Posted by: Dori | October 19, 2005 at 04:29 PM
Here's an idea.
Let's find industries whose conferences are horribly un-gender-balaced the other way (mostly women, almost no men) and consider merging with them. For example, what's the intersection between Web 2.0 and librarians? (Assuming most librarians are women.)
If we find one that works, that's the begining of a gender-balanced tech industry.
Most men would be happier with this too, imho. Believe it or not, many of us *like* women. ;->
Posted by: Dave Winer | October 19, 2005 at 07:18 PM
Dave Winer, if you're going to link to Sylvia's post, you should have the courtesy to link to her post, not your comment. As it is, you're baiting. Same as with the comment above -- this was a bait from two, three years ago. Dave, it's not going to work anymore. That's not the way to get attention; it's not the way to get links. I think you and I are both getting horribly dull.
Richard, I think that Web 2.0 probably has several women -- this includes the so-called social software field, which is loaded with women. No, the organizers did a very poor job with this event. They focused on the money, not the tech.
Posted by: Shelley | October 19, 2005 at 09:52 PM
http://blogs.opml.org/amyloo/2005/10/19#bigbiglampAndSensibilitybigbig
Posted by: Dave Winer | October 20, 2005 at 02:08 AM
A dearth of women speakers?
How very and sadly familiar: http://surfette.typepad.com/surfette/2005/07/why_blogher_isn.html.
How completely avoidable: https://www.socialtext.net/speakers/index.cgi
Posted by: Lisa Stone | October 20, 2005 at 09:34 AM
It seems like this discussion comes round and round again and again with new women taking the bait from old men and saying, yes that's right, where are all the women, when they don't bother to read around the net on this very topic to find out where all the women are and have been--the women who try not to get tired of saying, we're over here and over there and pretty much everywhere you don't want to bother looking because it's easier to 'reply to' than it is to 'compose' in the grand scheme of things.
And that's a mouthful. Please save us from the drama and follow Lisa Stone's links above. Wshew.
Posted by: jeneane | October 20, 2005 at 08:18 PM
This is one of the perpetual complaints about tech conferences, and one of the most tedious.

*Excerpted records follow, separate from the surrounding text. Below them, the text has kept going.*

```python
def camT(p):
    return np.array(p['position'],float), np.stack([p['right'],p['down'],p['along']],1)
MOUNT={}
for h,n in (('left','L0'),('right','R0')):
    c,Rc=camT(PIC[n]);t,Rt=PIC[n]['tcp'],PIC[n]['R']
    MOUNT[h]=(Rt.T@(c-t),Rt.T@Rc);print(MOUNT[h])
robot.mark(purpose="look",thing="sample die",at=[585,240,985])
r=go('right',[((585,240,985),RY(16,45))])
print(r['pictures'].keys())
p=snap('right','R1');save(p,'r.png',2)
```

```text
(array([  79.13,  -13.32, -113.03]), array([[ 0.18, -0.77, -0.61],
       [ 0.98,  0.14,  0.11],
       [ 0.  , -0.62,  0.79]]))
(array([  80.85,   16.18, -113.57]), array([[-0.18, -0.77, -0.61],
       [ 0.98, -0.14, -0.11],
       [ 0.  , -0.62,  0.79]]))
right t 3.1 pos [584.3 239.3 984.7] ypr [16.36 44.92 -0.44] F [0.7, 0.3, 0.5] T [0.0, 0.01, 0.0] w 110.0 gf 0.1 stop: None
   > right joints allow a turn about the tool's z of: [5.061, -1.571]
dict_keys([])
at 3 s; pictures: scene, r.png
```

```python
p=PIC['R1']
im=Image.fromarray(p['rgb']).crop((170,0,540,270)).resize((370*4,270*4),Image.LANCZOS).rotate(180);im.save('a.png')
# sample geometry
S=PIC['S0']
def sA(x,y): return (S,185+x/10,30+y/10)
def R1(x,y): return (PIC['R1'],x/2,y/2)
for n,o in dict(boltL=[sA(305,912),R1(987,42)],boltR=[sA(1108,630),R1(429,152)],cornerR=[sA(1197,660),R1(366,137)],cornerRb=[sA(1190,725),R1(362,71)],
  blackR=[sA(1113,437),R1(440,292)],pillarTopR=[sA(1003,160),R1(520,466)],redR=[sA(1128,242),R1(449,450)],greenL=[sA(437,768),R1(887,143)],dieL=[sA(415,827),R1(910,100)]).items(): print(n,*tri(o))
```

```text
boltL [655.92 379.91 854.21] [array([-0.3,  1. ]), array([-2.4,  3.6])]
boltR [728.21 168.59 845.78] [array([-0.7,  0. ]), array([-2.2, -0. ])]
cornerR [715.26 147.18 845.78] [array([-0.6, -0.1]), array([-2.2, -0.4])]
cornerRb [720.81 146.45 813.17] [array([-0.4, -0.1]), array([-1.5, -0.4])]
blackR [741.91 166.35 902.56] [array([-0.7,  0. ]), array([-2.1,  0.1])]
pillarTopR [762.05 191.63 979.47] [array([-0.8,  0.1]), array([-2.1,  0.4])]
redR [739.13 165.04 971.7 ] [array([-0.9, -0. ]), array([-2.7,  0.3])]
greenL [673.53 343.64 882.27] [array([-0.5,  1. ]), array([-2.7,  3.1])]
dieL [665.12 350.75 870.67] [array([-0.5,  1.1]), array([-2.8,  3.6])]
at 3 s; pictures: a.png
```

I didn't go to Web 2.0, but a quick scan of the speakers list shows Mena Trott, Kim Polese, Mary Meeker, and Dianah Neff in prominent positions. So there were women speakers at Web 2.0.
Is it a problem that there weren't more, and should conference organizers jump through hoops (all the way to changing the goals of teenage girls) to increase their representation?
I don't think so. In the first place, there are plenty of groups who weren't represented as conference speakers at all: Chinese, Japanese, and Africans, among others. I can understand that there may not be a lot of leading edge tech in Africa these days, but how in the world can you host a tech conference that ignores Japan and China?
And secondly, people don't generally go to conferences hoping to hear only from people of a certain group, they want to hear ideas and see demos that stimulate. If women aren't doing the exciting work in the Web 2.0 space, so be it, that's their choice.
But manipulating the lineup of speakers to conform to some pseudo-fascist quota system based on a hare-brained theory of how things should be in the world is not the way to get people to come to these things, and certainly not the way to get them to come back.
Posted by: Richard Bennett | October 24, 2005 at 02:12 PM
There were no women speakers and there won't ever be any because women don't do anything. They just sit back and wait for all the progress to be made and all the risks to be taken; and then they jump on the bandwagon as loud as possible with nothing to offer but their opinions.